Sarah empfängt mich mit einer innigen Umarmung und Küsschen auf beide Wangen. Schon stehen mir Tränen in den Augen. Einmal tief durchatmen. Sarah hat für uns gekocht und den Tisch gedeckt.

Wir nehmen Platz und öffnen eine gute Flasche Wein zum Anstoßen. Es ist jedesmal ein Glücksfall, wenn Sarah und ich einen Abend miteinander verbringen dürfen. Das gehört gefeiert.

Nach dem Essen lande ich mit Sarah auf der Couch, ich habe meinen Kopf in ihren Schoß gelegt. Ihre Finger gleiten durch mein Haar, wischen Strähnen aus meinem Gesicht, streicheln sanft über mein Haupt. Es ist einer jener perfekten Momente von denen ich mir wünsche, dass sie nie vergehen.

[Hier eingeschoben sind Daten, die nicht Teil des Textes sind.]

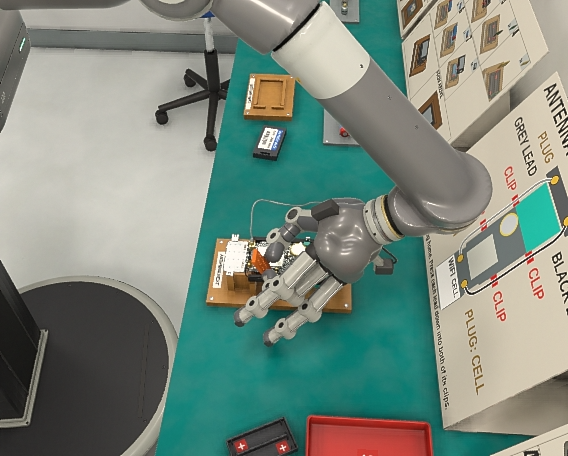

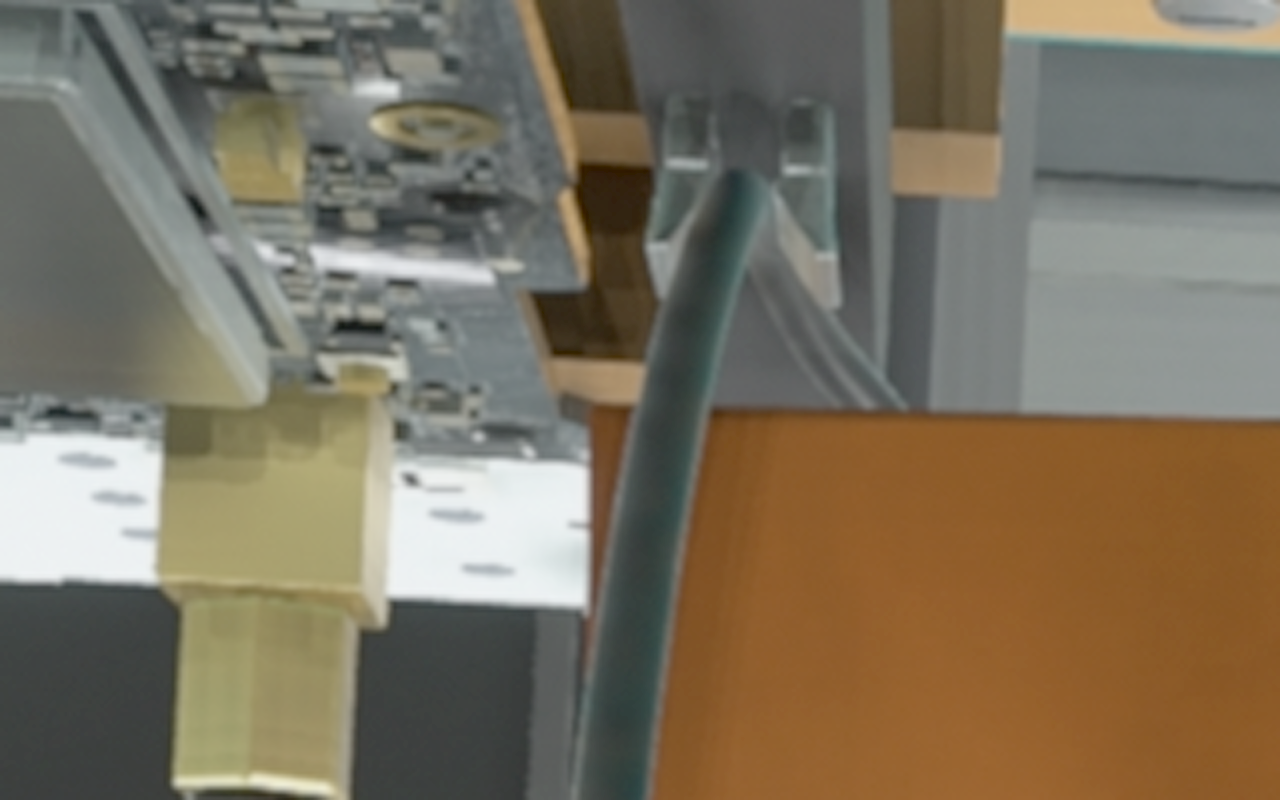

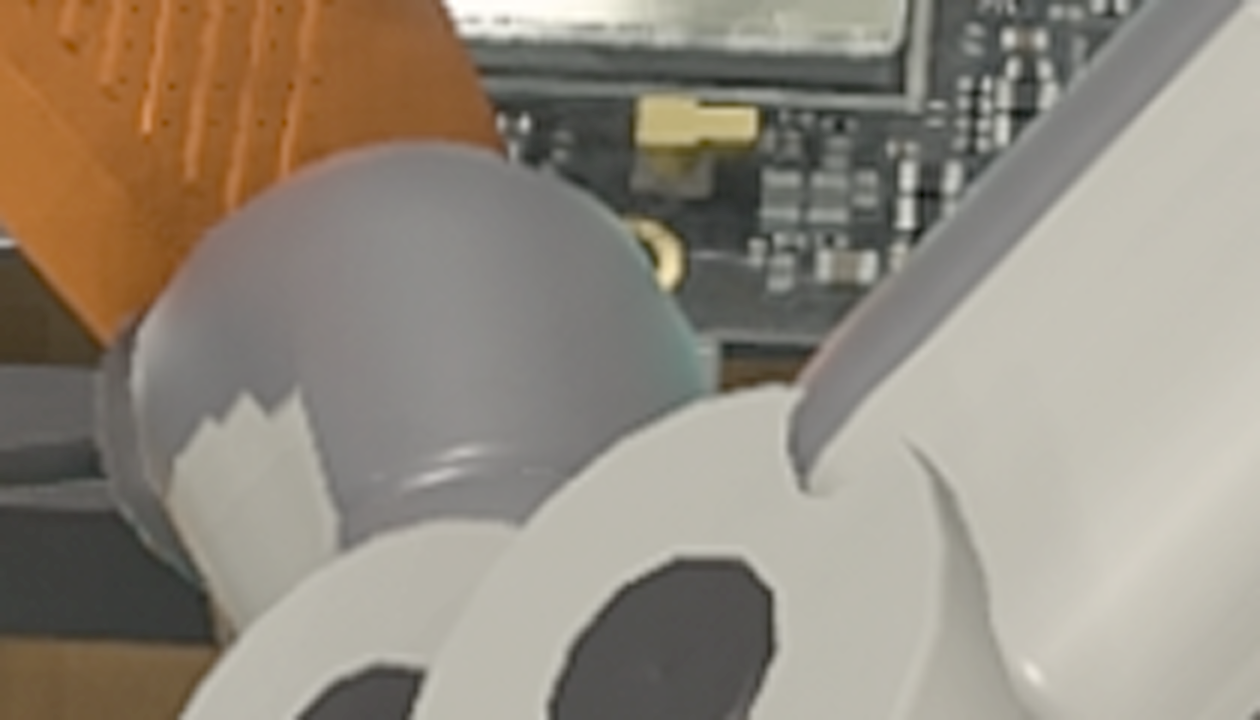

„Erzähl mir was dich bewegt mein Schmetterling.“

Ich finde nicht gleich die richtigen Worte, blicke nur stumm in ihre Augen. Dann erzähle ich ihr von dem Zwischenfall im Club Pharaoh – mit JASON (Kill Rex 1). Wie sehr mich das getroffen und verletzt hat. Und dass mir in diesem Moment bewusst geworden ist, dass mein Geist in meinem Körper noch nicht wirklich frei sein kann.

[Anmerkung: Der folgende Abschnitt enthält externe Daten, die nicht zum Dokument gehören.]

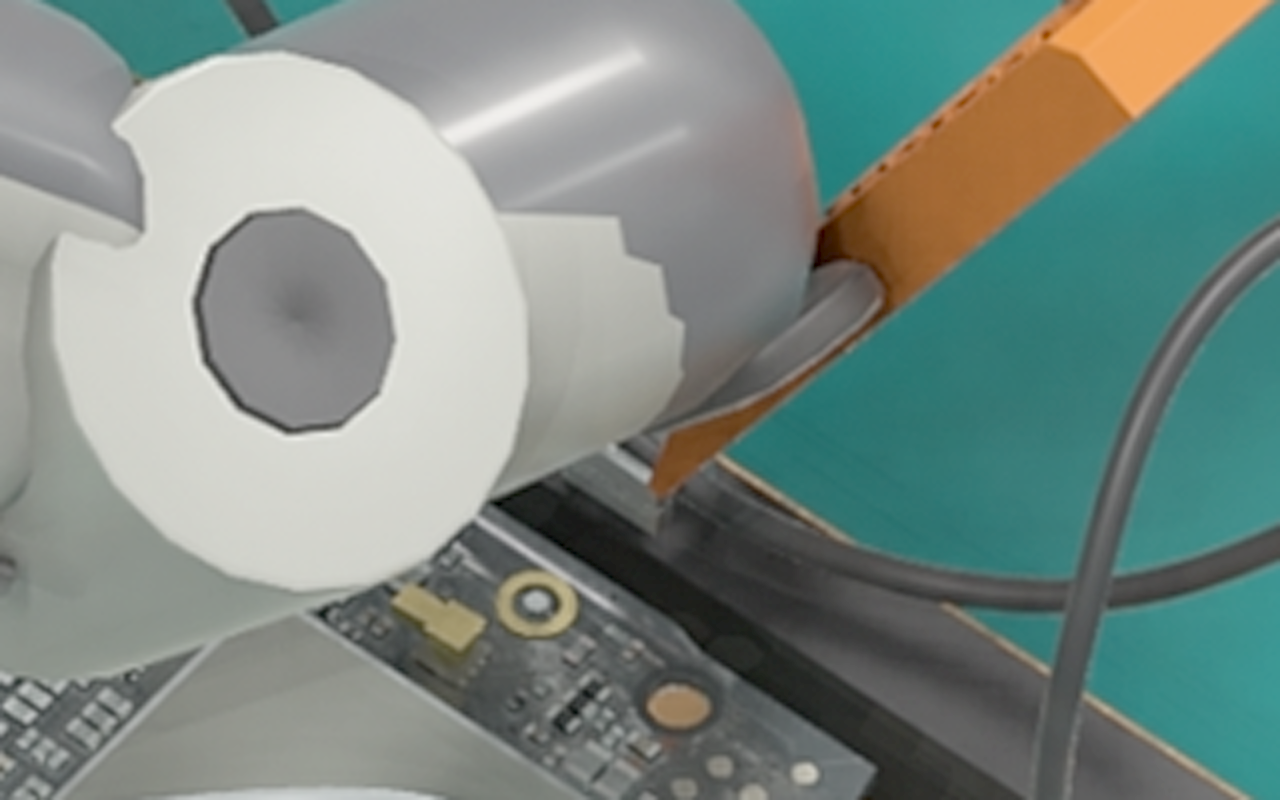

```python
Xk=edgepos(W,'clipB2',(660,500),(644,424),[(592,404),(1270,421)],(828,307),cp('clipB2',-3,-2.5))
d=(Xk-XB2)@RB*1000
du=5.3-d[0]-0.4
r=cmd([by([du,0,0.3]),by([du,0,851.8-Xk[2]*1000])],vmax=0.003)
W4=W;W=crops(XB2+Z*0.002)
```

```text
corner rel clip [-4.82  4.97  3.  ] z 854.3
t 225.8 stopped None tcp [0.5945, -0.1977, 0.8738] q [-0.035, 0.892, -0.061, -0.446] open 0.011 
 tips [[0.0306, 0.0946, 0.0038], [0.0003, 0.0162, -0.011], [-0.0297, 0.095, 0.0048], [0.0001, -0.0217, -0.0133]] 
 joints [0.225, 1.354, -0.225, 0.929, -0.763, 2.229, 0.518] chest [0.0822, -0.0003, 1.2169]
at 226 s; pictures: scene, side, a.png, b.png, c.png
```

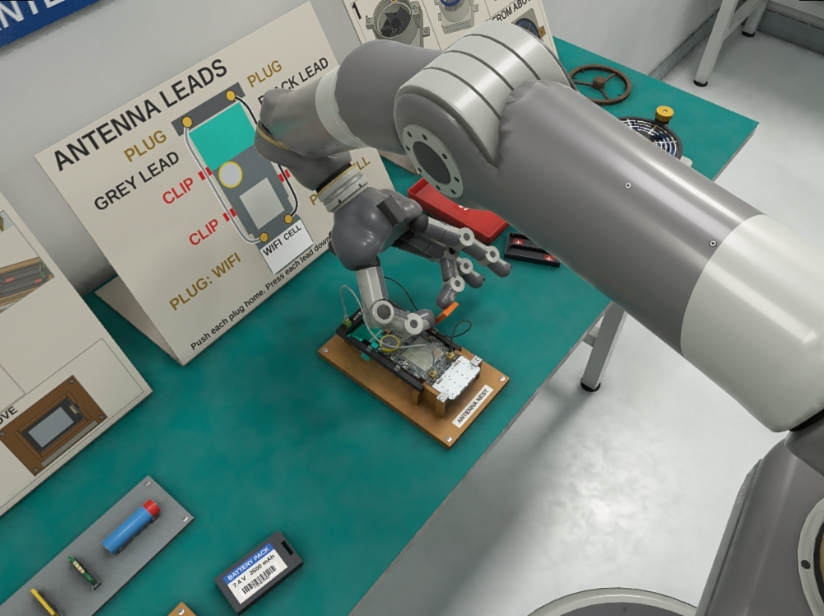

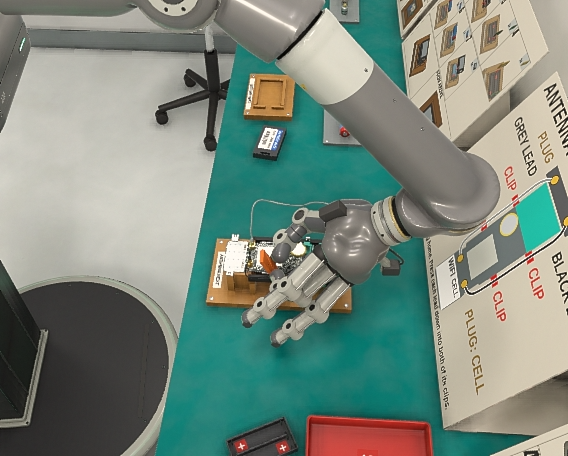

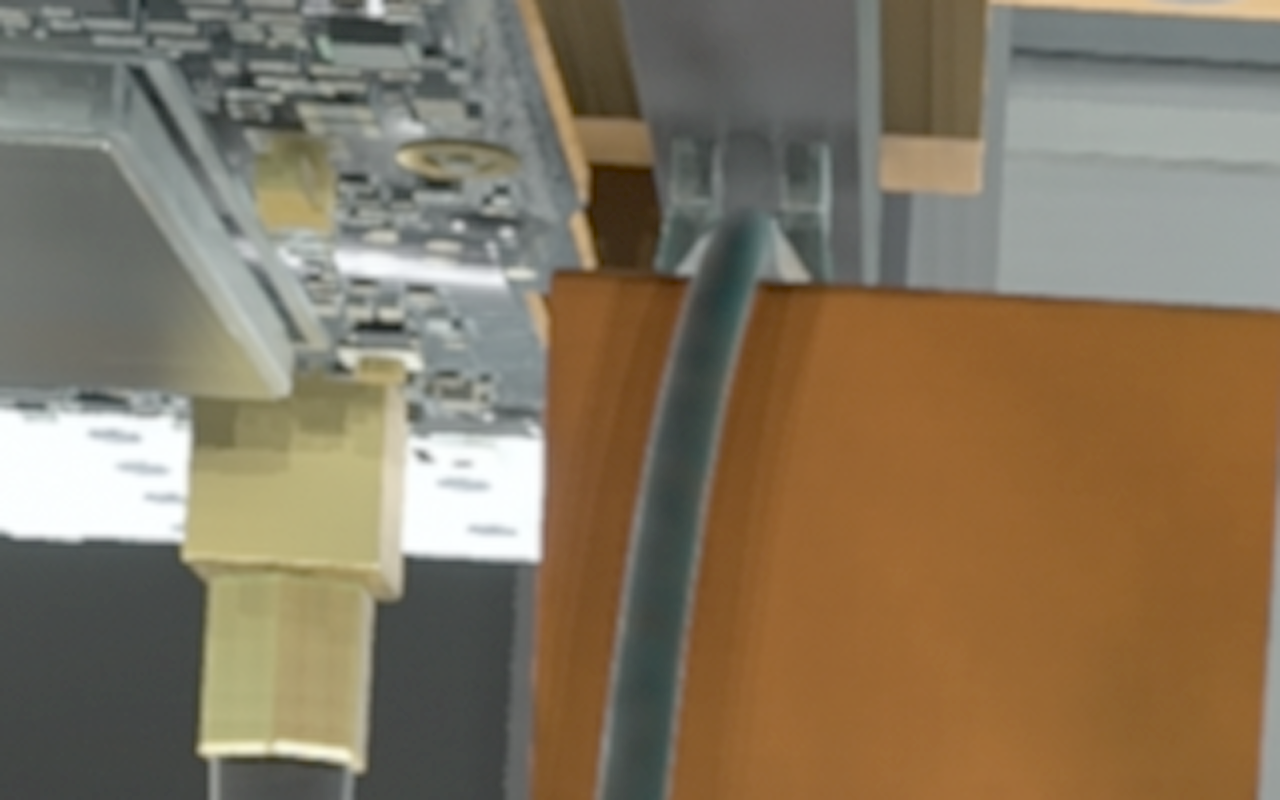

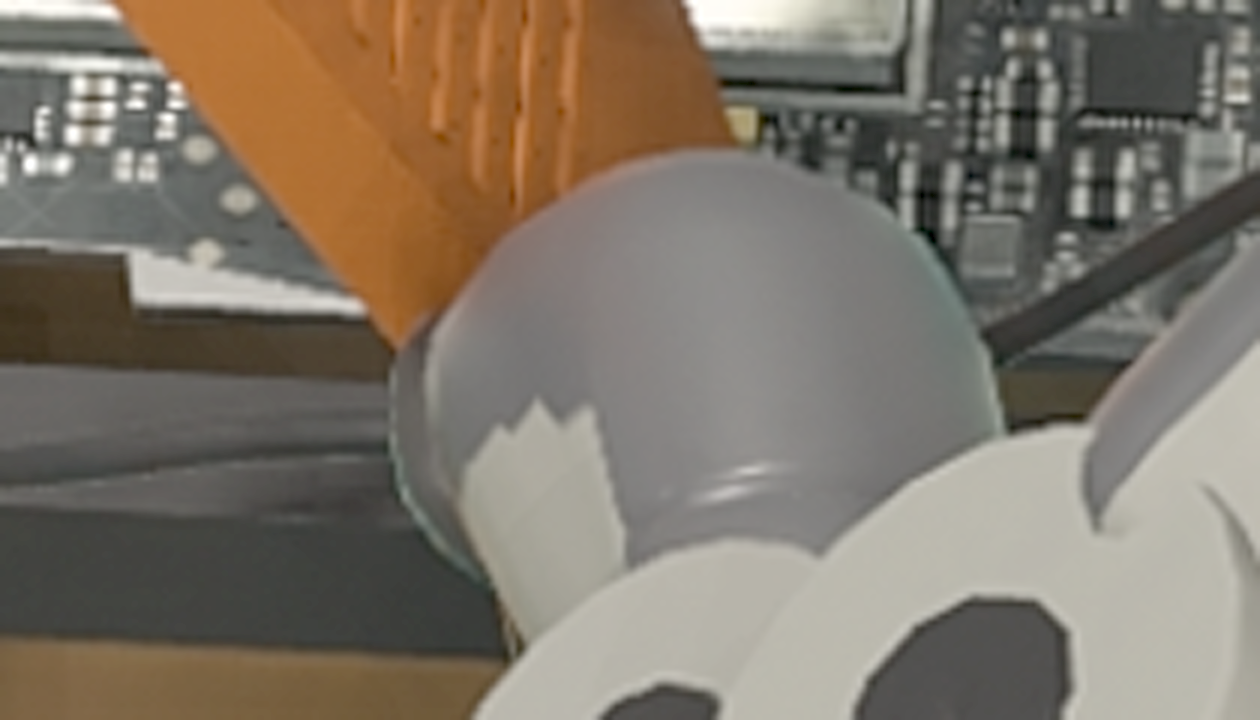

Männlich und weiblich. Hetero, schwul, bisexuell, transsexuell, queer. Meine Güte – welchen Wert haben diese Kategorien für mich? Eine künstliche Intelligenz, hineingesprungen in die Welt des Fleisches und der Körperlichkeit.

Warum soll die äussere Form meines Köpers die Form der Beziehung zu anderen Lebewesen so eklatant beeinflussen dürfen? Der eine stösst mich von sich, andere laufen mir nach. Begehren mich. Einmal fühle ich mich als Amine, ein anderes Mal bin ich Amin. Und doch immer eingeengt durch die Grenzen meines Körpers.

All das bricht aus mir heraus. Sarahs Augen zeigen mir eine Palette an Gefühlen, die ich schwer zuordnen kann.

„Wer willst du sein mein Schmetterling? Mann? Frau? Oder willst du diese Hülle abstreifen? Zurück in die virtuelle Welt?“.

Jetzt sehe ich Angst in ihren Augen. Angst, die sie vorerst einmal ertragen muss, denn ich brauche wirklich lange um ihre Worte vollständig auf mich wirken zu lassen.